Concert venue in Oslo, Norway

Rockefeller is a concert venue with audience entrance at Mariboes gate 5B, downtown Oslo, Norway. The building, known as "Torggata Bad" ("Market Street Bath"), used to house a public bathing facility. To this day the surrounding floors of the building consists of Tilt Oslo, Oslo Streetfood and Oslo Bar & Bowling.

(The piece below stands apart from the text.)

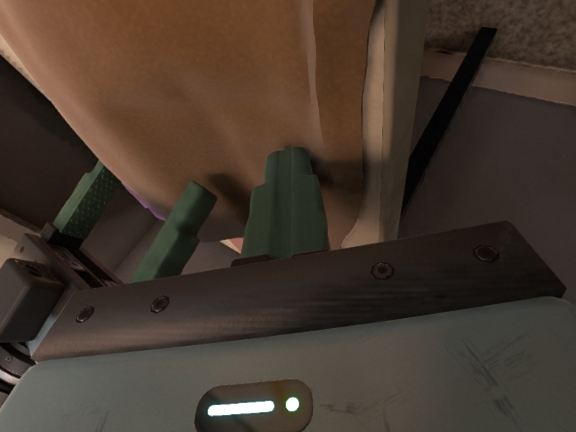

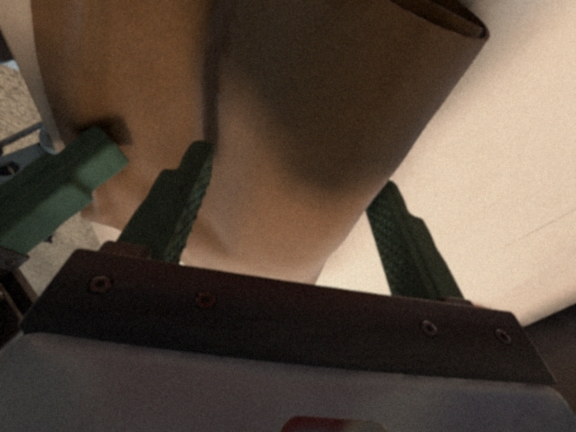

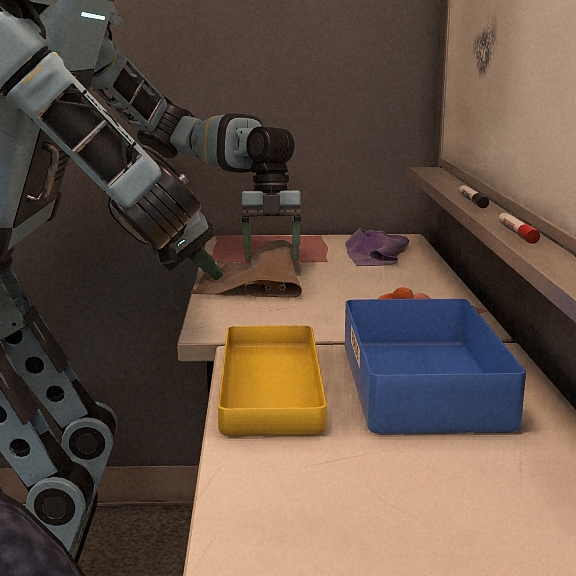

Rockefeller Oslo was established in 1986, and has a capacity of 1,300. Rockefeller is owned by Auditorium AS, of which also runs John Dee (pax 500), which is a smaller venue located in the lower floors of the same building complex. The company also owns a slightly bigger venue, Sentrum Scene (pax 1,750), located across the street at Arbeidersamfunnets Plass 1. Both Rockefeller, John Dee and Sentrum Scene are known for its high volume of concert events, very often involving pop and rock music, as well as cultural events with Norwegian and international artists such as the annual Inferno Festival, by:Larm and Musikkfest Oslo.

The venue consists of a main hall, a large gallery, a smaller upper gallery, a rooftop with bar, and several lounge bars across the sides of the main music hall.

Several popular podcasts are regularly recorded at Rockefeller, as well as public radio shows hosted by NRK, among others.

The Coldplay EP Trouble - Norwegian Live EP was recorded at the venue.